In the everlasting pursuit of fitness and speed, numbers don’t lie. Let’s look at the VO2 max test.
Power, cadence, and heart rate are the most common metrics used in cyclist training plans but together they comprise only a fraction of the story. In the jigsaw puzzle that is the quest for fitness and form, each of these metrics plays an important role but the most telling assessment comes from a test very few cyclists take.
**VO2 max testing** is the endurance athlete’s gold standard for measuring the body’s aerobic capabilities and how to specifically, effectively bring those capabilities to the fore through tailored training. The data collected during a VO2 max test takes the guesswork out of subsequent training as you will know *exactly* which areas to work on in order to make great fitness rise to the top.
First, it’s important to understand what VO2 max is. Essentially, VO2 max refers to the maximum amount of oxygen the body can consume and is indicative of athletic fitness and potential. This is the reason you often find legendary cyclist’s names paired with their VO2 max results: Greg Lemond had a VO2 max of 95 during his golden days while Indurain’s result of 90 came between Tour de France wins.
Your body’s ability to take a breath, exhale that breath, and **use** that breath are all separate metrics that may stand out individually but only indicate fitness when they all come together efficiently in concert with the cardiovascular system. Being able to take a big breath (known as *intake*) doesn’t mean much for fitness if you can’t use most of the air you inhale (your *uptake*), while being able to uptake a large amount of oxygen won’t be a great advantage if you can’t intake much to begin with.
What does all of this oxygen talk have to do with going fast on your bike? Oxygen is the gas that drives your motor: oxygen is brought in through the lungs and delivered to the muscles via the cardiovascular system. At work are red blood cells which load themselves with oxygen, transporting it where it’s needed and coming back to the lungs with carbon dioxide for you to exhale. This process is measured for efficiency during the VO2 max test.
Prior to the test you’ll be weighed, have your height measured, and a lab technician will take your age, weight, and height are then used to interpret your VO2 max results and will give you an idea of whether you stand at, above, or below average for your given range.
Lab assistants will have you fitted with an awkward mask reminiscent of the one worn by comic book villain Bane. Looks aside, the mask plays a crucial role in the test as it’s the tool by which your intake and vital capacity (the measure for your how much oxygen your lungs can take in) are gauged. A heart rate monitor compliments the mask.

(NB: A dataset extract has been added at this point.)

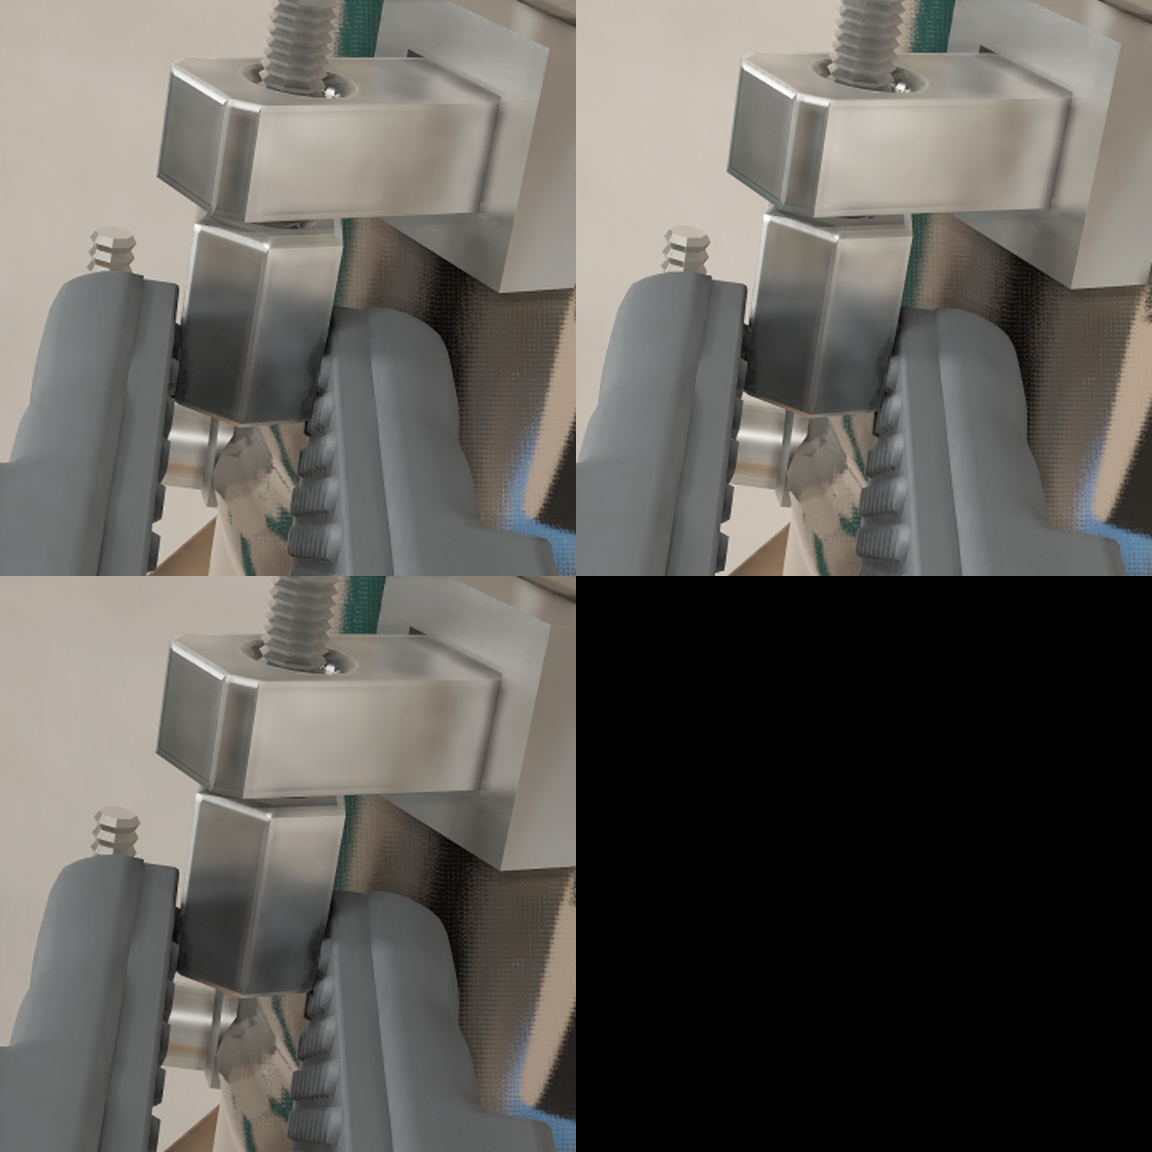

The test proceeds by having you kit up and, with the aforementioned medical attachments in place, mount a trainer and begin spinning at minimal effort. This is the warm up phase which typically starts below 100 watts. After an adequate warmup, the trainer (cycling ergometer) will gradually increase your wattage after every few minutes until you reach the point of exhaustion brought on by going into the anaerobic zone (when your body goes into oxygen debt). After reaching exhaustion, you’ll warm down for an additional fifteen to twenty minutes while awaiting the data from the test.
Interestingly, scoring highly during a VO2 max test *does not* necessarily mean you’ll be fast on the road or podium every race you enter. If this concept seems a bit confusing, consider the following: Let’s say you test at a VO2 max of 80. A score of 80 puts you in line with world tour pro cyclists and yet you may be having trouble keeping up with the pack on the third lap of the local Tuesday night group ride. What’s missing?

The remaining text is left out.